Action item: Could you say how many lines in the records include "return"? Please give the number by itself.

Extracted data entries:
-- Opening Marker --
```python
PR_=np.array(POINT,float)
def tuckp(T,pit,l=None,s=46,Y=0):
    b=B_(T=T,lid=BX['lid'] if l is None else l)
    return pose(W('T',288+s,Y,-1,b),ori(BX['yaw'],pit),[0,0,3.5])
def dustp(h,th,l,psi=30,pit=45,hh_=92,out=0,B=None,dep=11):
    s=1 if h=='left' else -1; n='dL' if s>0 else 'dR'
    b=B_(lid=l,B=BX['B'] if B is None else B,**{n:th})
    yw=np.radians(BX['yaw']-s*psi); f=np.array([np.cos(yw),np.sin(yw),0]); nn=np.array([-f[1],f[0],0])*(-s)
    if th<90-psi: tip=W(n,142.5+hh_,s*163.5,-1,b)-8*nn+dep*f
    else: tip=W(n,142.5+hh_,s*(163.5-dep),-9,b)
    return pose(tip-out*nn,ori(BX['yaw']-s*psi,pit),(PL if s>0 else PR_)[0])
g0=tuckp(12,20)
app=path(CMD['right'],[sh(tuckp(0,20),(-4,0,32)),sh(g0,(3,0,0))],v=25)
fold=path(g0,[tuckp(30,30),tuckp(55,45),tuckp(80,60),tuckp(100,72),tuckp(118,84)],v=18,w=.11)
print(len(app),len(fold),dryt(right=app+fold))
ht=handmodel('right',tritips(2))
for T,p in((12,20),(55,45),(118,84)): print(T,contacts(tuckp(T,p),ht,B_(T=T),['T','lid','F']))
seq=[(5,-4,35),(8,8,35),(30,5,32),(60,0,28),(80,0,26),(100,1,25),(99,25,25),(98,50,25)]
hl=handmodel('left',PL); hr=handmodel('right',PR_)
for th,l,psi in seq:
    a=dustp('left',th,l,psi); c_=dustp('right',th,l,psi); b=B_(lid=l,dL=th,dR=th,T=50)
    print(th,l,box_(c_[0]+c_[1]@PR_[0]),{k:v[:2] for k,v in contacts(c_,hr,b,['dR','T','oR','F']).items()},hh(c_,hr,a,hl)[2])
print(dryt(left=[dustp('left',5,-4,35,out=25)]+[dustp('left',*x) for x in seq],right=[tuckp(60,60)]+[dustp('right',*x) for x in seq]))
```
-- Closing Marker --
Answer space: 2